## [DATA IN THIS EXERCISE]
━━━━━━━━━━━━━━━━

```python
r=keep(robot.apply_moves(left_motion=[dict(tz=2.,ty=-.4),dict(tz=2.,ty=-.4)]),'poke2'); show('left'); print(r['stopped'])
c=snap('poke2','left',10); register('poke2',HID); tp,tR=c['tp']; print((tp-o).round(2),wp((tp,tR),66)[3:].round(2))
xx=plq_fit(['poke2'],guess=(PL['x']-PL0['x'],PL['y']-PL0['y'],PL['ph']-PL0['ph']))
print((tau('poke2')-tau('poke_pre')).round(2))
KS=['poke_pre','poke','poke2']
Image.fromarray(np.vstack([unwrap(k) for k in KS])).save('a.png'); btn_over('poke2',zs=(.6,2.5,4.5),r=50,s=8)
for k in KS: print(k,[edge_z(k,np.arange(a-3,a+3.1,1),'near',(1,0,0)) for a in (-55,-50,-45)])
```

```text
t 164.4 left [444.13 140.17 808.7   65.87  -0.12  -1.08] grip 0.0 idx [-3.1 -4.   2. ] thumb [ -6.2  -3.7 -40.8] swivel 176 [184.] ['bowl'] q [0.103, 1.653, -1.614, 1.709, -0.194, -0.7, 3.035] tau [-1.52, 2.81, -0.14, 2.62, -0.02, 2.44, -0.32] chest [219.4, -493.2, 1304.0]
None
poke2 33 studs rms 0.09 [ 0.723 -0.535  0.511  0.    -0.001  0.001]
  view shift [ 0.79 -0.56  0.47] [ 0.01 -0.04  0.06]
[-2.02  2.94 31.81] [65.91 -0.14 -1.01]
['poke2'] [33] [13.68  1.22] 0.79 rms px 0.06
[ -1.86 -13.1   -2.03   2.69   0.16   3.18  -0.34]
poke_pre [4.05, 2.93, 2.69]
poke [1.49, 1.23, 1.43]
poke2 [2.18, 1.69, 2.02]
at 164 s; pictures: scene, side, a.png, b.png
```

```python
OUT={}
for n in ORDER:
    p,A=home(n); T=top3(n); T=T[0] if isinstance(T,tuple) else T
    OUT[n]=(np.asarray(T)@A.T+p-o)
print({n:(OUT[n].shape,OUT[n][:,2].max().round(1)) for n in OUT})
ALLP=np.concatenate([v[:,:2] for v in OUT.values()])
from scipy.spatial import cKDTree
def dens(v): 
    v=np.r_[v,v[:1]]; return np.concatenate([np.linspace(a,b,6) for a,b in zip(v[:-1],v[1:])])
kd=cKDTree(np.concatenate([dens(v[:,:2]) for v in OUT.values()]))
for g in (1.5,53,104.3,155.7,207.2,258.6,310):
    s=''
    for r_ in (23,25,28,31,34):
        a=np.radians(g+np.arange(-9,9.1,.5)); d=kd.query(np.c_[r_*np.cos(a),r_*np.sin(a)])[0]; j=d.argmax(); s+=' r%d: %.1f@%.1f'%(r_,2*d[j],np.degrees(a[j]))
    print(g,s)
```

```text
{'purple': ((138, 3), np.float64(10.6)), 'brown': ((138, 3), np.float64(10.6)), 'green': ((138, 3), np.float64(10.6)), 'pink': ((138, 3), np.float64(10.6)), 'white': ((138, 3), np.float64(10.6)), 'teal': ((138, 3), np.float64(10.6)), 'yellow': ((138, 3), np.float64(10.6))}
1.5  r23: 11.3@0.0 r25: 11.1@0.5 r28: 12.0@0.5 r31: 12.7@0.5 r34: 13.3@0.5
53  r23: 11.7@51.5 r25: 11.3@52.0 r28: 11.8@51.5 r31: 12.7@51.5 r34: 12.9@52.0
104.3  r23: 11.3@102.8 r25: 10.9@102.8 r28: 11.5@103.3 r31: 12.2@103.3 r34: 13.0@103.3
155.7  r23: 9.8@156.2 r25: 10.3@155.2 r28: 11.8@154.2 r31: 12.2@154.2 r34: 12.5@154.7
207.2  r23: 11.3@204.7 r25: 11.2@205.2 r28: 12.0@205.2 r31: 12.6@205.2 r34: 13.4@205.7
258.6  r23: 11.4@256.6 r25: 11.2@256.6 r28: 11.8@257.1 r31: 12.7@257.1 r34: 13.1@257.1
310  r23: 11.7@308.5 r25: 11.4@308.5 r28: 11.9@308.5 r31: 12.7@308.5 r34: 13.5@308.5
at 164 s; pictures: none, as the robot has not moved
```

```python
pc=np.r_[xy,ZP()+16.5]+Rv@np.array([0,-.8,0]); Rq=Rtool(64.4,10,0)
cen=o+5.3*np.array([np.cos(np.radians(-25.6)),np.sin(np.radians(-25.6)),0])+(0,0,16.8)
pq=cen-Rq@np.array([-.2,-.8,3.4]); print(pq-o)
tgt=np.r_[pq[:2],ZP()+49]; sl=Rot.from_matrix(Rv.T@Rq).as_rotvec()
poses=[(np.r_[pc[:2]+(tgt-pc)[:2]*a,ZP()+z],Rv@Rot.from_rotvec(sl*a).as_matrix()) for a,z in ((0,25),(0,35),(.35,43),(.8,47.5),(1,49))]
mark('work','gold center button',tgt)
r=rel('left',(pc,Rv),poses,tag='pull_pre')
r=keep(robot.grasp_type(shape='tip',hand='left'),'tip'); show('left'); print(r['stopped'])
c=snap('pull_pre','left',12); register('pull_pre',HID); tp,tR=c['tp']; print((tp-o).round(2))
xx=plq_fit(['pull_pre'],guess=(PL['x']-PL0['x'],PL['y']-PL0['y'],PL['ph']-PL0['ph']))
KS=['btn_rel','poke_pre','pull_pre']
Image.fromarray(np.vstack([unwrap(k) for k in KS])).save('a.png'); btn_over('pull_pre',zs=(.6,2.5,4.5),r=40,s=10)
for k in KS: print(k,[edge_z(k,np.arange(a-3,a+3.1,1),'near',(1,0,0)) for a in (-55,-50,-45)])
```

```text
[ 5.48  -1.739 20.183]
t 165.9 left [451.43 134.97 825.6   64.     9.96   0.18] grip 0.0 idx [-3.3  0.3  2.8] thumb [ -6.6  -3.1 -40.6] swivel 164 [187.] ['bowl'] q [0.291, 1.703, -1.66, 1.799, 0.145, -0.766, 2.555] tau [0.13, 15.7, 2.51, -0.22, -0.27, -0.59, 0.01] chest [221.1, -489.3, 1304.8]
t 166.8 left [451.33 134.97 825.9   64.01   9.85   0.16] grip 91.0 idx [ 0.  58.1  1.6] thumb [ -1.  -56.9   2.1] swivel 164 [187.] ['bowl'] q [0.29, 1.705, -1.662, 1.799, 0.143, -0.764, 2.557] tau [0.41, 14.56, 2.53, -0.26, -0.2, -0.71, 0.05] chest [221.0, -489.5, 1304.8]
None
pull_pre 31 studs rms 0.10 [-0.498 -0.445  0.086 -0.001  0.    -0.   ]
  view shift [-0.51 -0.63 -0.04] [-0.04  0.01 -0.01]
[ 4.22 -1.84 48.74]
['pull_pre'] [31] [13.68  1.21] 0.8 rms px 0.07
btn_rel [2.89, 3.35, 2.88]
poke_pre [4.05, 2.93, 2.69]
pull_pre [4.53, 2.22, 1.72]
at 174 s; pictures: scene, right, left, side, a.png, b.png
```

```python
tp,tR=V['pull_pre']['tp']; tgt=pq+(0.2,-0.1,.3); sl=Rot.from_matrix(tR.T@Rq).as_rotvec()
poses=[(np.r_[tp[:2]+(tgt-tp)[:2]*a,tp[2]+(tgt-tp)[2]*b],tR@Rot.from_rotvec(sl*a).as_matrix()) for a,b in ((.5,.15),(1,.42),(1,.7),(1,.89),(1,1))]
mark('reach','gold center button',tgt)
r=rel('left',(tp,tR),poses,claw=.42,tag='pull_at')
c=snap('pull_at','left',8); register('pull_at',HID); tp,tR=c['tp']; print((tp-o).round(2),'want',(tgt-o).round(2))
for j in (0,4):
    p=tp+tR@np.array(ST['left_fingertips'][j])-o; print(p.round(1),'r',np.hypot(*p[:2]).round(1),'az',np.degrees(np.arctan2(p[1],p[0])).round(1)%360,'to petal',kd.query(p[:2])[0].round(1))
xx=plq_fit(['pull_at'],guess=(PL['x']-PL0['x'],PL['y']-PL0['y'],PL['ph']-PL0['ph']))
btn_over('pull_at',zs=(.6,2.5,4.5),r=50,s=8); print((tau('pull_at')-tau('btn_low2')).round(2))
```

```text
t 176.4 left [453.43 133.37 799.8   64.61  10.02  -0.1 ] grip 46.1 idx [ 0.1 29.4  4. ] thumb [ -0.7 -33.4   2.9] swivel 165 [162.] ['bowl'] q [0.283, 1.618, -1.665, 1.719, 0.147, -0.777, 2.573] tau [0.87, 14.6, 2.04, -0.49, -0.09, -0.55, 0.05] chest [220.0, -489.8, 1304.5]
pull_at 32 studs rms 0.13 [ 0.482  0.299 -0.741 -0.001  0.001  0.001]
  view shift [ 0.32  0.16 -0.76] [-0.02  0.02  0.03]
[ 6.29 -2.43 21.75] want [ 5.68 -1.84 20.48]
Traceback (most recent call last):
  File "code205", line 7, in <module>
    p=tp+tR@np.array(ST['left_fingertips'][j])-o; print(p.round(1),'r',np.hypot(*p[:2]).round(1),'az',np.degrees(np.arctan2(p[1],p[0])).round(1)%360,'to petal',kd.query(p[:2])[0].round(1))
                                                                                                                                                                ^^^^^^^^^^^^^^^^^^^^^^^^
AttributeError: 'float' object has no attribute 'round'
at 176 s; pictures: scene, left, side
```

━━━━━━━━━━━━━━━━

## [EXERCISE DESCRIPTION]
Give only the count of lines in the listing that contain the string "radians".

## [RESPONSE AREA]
2